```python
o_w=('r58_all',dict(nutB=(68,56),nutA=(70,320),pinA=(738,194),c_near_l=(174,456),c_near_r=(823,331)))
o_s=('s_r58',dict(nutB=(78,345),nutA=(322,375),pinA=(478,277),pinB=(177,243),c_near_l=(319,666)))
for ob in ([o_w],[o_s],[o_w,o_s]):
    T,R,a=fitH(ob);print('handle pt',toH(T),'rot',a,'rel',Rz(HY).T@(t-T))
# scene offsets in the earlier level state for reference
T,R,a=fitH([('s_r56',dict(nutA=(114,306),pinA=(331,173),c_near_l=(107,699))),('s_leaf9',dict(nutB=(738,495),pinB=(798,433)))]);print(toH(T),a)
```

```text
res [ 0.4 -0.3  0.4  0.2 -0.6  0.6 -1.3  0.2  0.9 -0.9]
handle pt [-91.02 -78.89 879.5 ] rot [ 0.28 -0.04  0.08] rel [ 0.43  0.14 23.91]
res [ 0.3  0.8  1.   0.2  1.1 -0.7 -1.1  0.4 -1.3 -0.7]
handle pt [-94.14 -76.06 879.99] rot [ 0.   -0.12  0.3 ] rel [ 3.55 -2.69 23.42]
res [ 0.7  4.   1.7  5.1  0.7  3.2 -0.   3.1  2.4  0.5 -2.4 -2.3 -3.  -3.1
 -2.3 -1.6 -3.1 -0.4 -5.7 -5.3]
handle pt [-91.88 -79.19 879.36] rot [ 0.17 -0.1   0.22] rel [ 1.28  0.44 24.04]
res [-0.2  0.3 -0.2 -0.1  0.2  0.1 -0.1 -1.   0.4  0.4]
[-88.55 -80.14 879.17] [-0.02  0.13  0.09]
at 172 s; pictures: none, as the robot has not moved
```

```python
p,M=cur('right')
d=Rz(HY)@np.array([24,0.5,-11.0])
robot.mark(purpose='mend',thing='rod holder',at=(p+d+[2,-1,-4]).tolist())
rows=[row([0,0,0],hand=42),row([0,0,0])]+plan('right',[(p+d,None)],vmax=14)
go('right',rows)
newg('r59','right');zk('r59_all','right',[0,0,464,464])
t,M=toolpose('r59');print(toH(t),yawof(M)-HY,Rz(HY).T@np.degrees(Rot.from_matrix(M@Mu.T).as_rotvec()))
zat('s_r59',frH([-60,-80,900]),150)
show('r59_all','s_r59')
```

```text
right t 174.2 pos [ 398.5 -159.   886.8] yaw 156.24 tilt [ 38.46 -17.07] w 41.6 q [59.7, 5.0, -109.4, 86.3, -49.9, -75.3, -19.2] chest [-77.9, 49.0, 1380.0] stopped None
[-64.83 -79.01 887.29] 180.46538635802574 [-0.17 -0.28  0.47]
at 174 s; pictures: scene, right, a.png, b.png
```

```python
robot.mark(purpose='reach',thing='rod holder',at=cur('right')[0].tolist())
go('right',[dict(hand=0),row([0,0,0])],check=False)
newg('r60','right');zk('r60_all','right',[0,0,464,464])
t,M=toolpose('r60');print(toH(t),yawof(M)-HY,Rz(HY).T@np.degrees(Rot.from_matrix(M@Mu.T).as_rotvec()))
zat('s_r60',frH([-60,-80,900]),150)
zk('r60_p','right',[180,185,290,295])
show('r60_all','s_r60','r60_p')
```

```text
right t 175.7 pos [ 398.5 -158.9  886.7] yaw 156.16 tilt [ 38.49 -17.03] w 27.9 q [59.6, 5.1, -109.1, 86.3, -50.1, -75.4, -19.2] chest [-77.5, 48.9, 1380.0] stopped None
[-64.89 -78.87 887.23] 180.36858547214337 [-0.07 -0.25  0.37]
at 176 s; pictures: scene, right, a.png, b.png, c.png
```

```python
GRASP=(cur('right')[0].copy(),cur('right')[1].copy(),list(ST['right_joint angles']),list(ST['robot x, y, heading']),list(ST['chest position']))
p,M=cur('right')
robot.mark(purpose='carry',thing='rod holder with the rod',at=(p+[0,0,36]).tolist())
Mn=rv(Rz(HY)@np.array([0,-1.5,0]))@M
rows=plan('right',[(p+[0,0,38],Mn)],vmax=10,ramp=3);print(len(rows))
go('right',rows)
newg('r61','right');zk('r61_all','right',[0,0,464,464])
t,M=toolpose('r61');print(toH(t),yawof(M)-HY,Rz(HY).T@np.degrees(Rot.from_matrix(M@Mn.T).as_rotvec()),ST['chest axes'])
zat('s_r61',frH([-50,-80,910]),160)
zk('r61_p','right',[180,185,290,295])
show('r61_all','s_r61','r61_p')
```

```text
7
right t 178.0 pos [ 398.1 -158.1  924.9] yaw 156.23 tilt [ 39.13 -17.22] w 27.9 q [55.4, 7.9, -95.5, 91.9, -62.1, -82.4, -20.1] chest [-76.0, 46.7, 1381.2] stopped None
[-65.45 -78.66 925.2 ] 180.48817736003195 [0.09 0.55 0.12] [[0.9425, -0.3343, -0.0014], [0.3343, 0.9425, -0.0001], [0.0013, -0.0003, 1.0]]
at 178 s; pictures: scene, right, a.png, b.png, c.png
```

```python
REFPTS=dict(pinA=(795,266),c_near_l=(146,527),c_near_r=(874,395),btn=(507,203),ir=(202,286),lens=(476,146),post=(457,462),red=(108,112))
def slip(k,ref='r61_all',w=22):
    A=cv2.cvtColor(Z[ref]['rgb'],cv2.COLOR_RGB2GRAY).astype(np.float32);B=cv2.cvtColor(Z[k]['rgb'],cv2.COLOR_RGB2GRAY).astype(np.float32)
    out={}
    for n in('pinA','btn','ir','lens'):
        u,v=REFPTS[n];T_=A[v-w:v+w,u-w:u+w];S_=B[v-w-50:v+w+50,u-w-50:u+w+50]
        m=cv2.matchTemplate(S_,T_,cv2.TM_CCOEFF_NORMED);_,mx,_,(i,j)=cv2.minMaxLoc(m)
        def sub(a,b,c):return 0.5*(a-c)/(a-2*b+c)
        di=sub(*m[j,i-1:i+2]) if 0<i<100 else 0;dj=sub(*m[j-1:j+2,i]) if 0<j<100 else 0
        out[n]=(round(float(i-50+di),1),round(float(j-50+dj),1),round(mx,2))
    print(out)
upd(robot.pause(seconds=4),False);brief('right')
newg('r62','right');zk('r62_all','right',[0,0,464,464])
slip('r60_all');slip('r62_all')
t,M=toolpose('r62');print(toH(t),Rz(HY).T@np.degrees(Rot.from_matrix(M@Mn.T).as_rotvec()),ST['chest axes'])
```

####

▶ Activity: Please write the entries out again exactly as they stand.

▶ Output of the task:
```python
o_w=('r58_all',dict(nutB=(68,56),nutA=(70,320),pinA=(738,194),c_near_l=(174,456),c_near_r=(823,331)))
o_s=('s_r58',dict(nutB=(78,345),nutA=(322,375),pinA=(478,277),pinB=(177,243),c_near_l=(319,666)))
for ob in ([o_w],[o_s],[o_w,o_s]):
    T,R,a=fitH(ob);print('handle pt',toH(T),'rot',a,'rel',Rz(HY).T@(t-T))
# scene offsets in the earlier level state for reference
T,R,a=fitH([('s_r56',dict(nutA=(114,306),pinA=(331,173),c_near_l=(107,699))),('s_leaf9',dict(nutB=(738,495),pinB=(798,433)))]);print(toH(T),a)
```

```text
res [ 0.4 -0.3  0.4  0.2 -0.6  0.6 -1.3  0.2  0.9 -0.9]
handle pt [-91.02 -78.89 879.5 ] rot [ 0.28 -0.04  0.08] rel [ 0.43  0.14 23.91]
res [ 0.3  0.8  1.   0.2  1.1 -0.7 -1.1  0.4 -1.3 -0.7]
handle pt [-94.14 -76.06 879.99] rot [ 0.   -0.12  0.3 ] rel [ 3.55 -2.69 23.42]
res [ 0.7  4.   1.7  5.1  0.7  3.2 -0.   3.1  2.4  0.5 -2.4 -2.3 -3.  -3.1
 -2.3 -1.6 -3.1 -0.4 -5.7 -5.3]
handle pt [-91.88 -79.19 879.36] rot [ 0.17 -0.1   0.22] rel [ 1.28  0.44 24.04]
res [-0.2  0.3 -0.2 -0.1  0.2  0.1 -0.1 -1.   0.4  0.4]
[-88.55 -80.14 879.17] [-0.02  0.13  0.09]
at 172 s; pictures: none, as the robot has not moved
```

```python
p,M=cur('right')
d=Rz(HY)@np.array([24,0.5,-11.0])
robot.mark(purpose='mend',thing='rod holder',at=(p+d+[2,-1,-4]).tolist())
rows=[row([0,0,0],hand=42),row([0,0,0])]+plan('right',[(p+d,None)],vmax=14)
go('right',rows)
newg('r59','right');zk('r59_all','right',[0,0,464,464])
t,M=toolpose('r59');print(toH(t),yawof(M)-HY,Rz(HY).T@np.degrees(Rot.from_matrix(M@Mu.T).as_rotvec()))
zat('s_r59',frH([-60,-80,900]),150)
show('r59_all','s_r59')
```

```text
right t 174.2 pos [ 398.5 -159.   886.8] yaw 156.24 tilt [ 38.46 -17.07] w 41.6 q [59.7, 5.0, -109.4, 86.3, -49.9, -75.3, -19.2] chest [-77.9, 49.0, 1380.0] stopped None
[-64.83 -79.01 887.29] 180.46538635802574 [-0.17 -0.28  0.47]
at 174 s; pictures: scene, right, a.png, b.png
```

```python
robot.mark(purpose='reach',thing='rod holder',at=cur('right')[0].tolist())
go('right',[dict(hand=0),row([0,0,0])],check=False)
newg('r60','right');zk('r60_all','right',[0,0,464,464])
t,M=toolpose('r60');print(toH(t),yawof(M)-HY,Rz(HY).T@np.degrees(Rot.from_matrix(M@Mu.T).as_rotvec()))
zat('s_r60',frH([-60,-80,900]),150)
zk('r60_p','right',[180,185,290,295])
show('r60_all','s_r60','r60_p')
```

```text
right t 175.7 pos [ 398.5 -158.9  886.7] yaw 156.16 tilt [ 38.49 -17.03] w 27.9 q [59.6, 5.1, -109.1, 86.3, -50.1, -75.4, -19.2] chest [-77.5, 48.9, 1380.0] stopped None
[-64.89 -78.87 887.23] 180.36858547214337 [-0.07 -0.25  0.37]
at 176 s; pictures: scene, right, a.png, b.png, c.png
```

```python
GRASP=(cur('right')[0].copy(),cur('right')[1].copy(),list(ST['right_joint angles']),list(ST['robot x, y, heading']),list(ST['chest position']))
p,M=cur('right')
robot.mark(purpose='carry',thing='rod holder with the rod',at=(p+[0,0,36]).tolist())
Mn=rv(Rz(HY)@np.array([0,-1.5,0]))@M
rows=plan('right',[(p+[0,0,38],Mn)],vmax=10,ramp=3);print(len(rows))
go('right',rows)
newg('r61','right');zk('r61_all','right',[0,0,464,464])
t,M=toolpose('r61');print(toH(t),yawof(M)-HY,Rz(HY).T@np.degrees(Rot.from_matrix(M@Mn.T).as_rotvec()),ST['chest axes'])
zat('s_r61',frH([-50,-80,910]),160)
zk('r61_p','right',[180,185,290,295])
show('r61_all','s_r61','r61_p')
```

```text
7
right t 178.0 pos [ 398.1 -158.1  924.9] yaw 156.23 tilt [ 39.13 -17.22] w 27.9 q [55.4, 7.9, -95.5, 91.9, -62.1, -82.4, -20.1] chest [-76.0, 46.7, 1381.2] stopped None
[-65.45 -78.66 925.2 ] 180.48817736003195 [0.09 0.55 0.12] [[0.9425, -0.3343, -0.0014], [0.3343, 0.9425, -0.0001], [0.0013, -0.0003, 1.0]]
at 178 s; pictures: scene, right, a.png, b.png, c.png
```

```python
REFPTS=dict(pinA=(795,266),c_near_l=(146,527),c_near_r=(874,395),btn=(507,203),ir=(202,286),lens=(476,146),post=(457,462),red=(108,112))
def slip(k,ref='r61_all',w=22):
    A=cv2.cvtColor(Z[ref]['rgb'],cv2.COLOR_RGB2GRAY).astype(np.float32);B=cv2.cvtColor(Z[k]['rgb'],cv2.COLOR_RGB2GRAY).astype(np.float32)
    out={}
    for n in('pinA','btn','ir','lens'):
        u,v=REFPTS[n];T_=A[v-w:v+w,u-w:u+w];S_=B[v-w-50:v+w+50,u-w-50:u+w+50]
        m=cv2.matchTemplate(S_,T_,cv2.TM_CCOEFF_NORMED);_,mx,_,(i,j)=cv2.minMaxLoc(m)
        def sub(a,b,c):return 0.5*(a-c)/(a-2*b+c)
        di=sub(*m[j,i-1:i+2]) if 0<i<100 else 0;dj=sub(*m[j-1:j+2,i]) if 0<j<100 else 0
        out[n]=(round(float(i-50+di),1),round(float(j-50+dj),1),round(mx,2))
    print(out)
upd(robot.pause(seconds=4),False);brief('right')
newg('r62','right');zk('r62_all','right',[0,0,464,464])
slip('r60_all');slip('r62_all')
t,M=toolpose('r62');print(toH(t),Rz(HY).T@np.degrees(Rot.from_matrix(M@Mn.T).as_rotvec()),ST['chest axes'])
```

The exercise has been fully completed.